Nixon went to China, and Trump’s economic plan would make a socialist proud. Could Palestinian Authority President Mahmoud Abbas decide to become an Anwar Sadat? Crazy things are happening.

The writer is the director of MEPIN (Middle East Political Information Network), the senior editor for security at The Jerusalem Report, a columnist for The Jerusalem Post, and a writer for The Hill. 

Trump Has Changed the Landscape of the Middle East

Love him or hate him, President Donald Trump has defied conventional wisdom in the Middle East, and yet the Sun still rises every day. Trump has shattered the long-standing myths of the Middle East that allowed the Palestinians to veto every proposal for the last 100 years. They remain the only “stateless” people who have rejected multiple offers of a state.

From the Soleimani assassination to the embassy move, to the recognition of the Golan and Jordan River Valley as Israeli security imperatives, to stopping American financial support of the Palestinian Authority which rewards terrorism in its “pay for slay” terrorism scheme, the Washington pundits and the mainstream media haven’t offered a single mea culpa for how wrong they have been so far in projecting dire consequences of these policy initiatives. They predicted catastrophe, and while violence will raise its ugly head in the unstable Middle East, the outcomes have not matched their predictions.

Naysayers who claim that the deal is unrealistic, too pro-Israel, and undermines Palestinian aspirations, totally miss the point of the importance of the Trump peace plan, whether or not its particulars are realized.


The initial support of Arab nations for the plan as a basis for negotiations is groundbreaking. Even Qatar, a refuge for the Muslim Brotherhood, didn’t reject the deal outright.

The comments of the two most important Sunni nations, Saudi Arabia and Egypt, are encouraging. According to the Saudi Foreign Ministry, “In light of the announcement, the kingdom reiterates its support for all efforts aimed at reaching a just and comprehensive resolution to the Palestinian cause.”

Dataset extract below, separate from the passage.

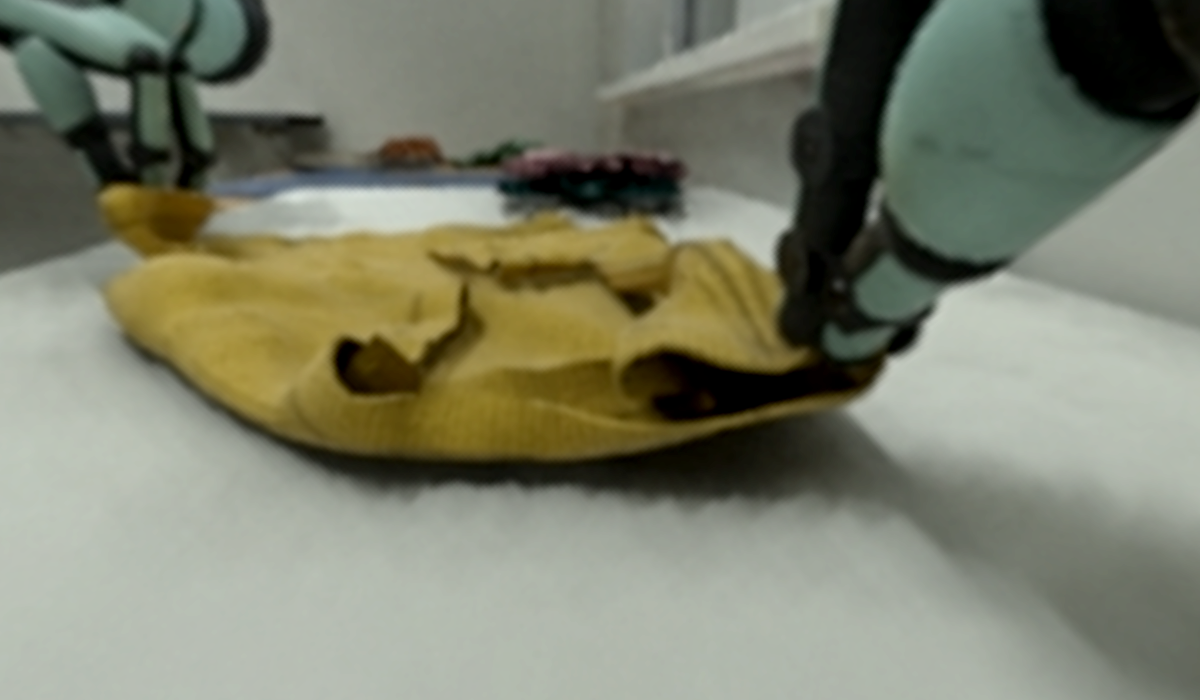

According to the Federalist website, the “Egyptian Ministry of Foreign Affairs applaud[ed] the US contribution ‘to the stability and security of the Middle East, ending the Palestinian-Israeli conflict.’”

Oman, Bahrain and the UAE even went so far in their support as to send delegates to the White House ceremony where Trump unveiled the plan with Prime Minister Benjamin Netanyahu at his side.

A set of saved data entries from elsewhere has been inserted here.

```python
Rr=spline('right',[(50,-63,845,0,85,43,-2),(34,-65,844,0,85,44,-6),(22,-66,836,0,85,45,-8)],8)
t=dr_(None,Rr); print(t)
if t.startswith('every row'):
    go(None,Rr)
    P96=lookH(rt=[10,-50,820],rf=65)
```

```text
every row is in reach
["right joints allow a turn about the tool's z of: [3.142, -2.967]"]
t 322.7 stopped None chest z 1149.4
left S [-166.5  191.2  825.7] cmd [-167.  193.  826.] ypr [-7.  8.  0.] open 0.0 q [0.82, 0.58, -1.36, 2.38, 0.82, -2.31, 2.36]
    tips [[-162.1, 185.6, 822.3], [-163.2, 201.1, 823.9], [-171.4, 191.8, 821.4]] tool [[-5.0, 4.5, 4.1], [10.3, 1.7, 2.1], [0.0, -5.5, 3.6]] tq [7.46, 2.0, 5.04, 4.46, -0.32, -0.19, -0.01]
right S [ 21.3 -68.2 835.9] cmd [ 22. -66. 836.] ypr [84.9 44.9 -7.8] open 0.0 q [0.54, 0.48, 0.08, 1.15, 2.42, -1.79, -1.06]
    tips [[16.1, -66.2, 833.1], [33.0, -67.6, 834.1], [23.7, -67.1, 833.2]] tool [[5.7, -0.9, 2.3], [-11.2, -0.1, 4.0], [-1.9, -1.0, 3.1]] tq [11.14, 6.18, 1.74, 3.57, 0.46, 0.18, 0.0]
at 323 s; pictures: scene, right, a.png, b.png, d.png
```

The Trump plan offers a map that shows exactly how the US administration envisions Israel’s final boundaries. This marks the first time any American Mideast plan has come with a map which pre-tackles some of the thorniest issues – including Jerusalem. And yet many of these Arab states did not immediately reject it or condemn it. On the contrary, their initial reaction was to urge the Palestinians to negotiate.

With the exception of Egypt, these Arab states do not officially recognize the State of Israel. Their first reaction was to support the plan which is tacit acceptance of the Jewish homeland.

It came as no surprise that Palestinian Authority President Mahmoud Abbas expressed strong opposition and that the Arab League placated the outraged Abbas by seemingly back-peddling and officially rejecting the Trump plan. But it’s the first reaction that is more telling, and this move by the Arab League simply pays lip service to the Palestinians.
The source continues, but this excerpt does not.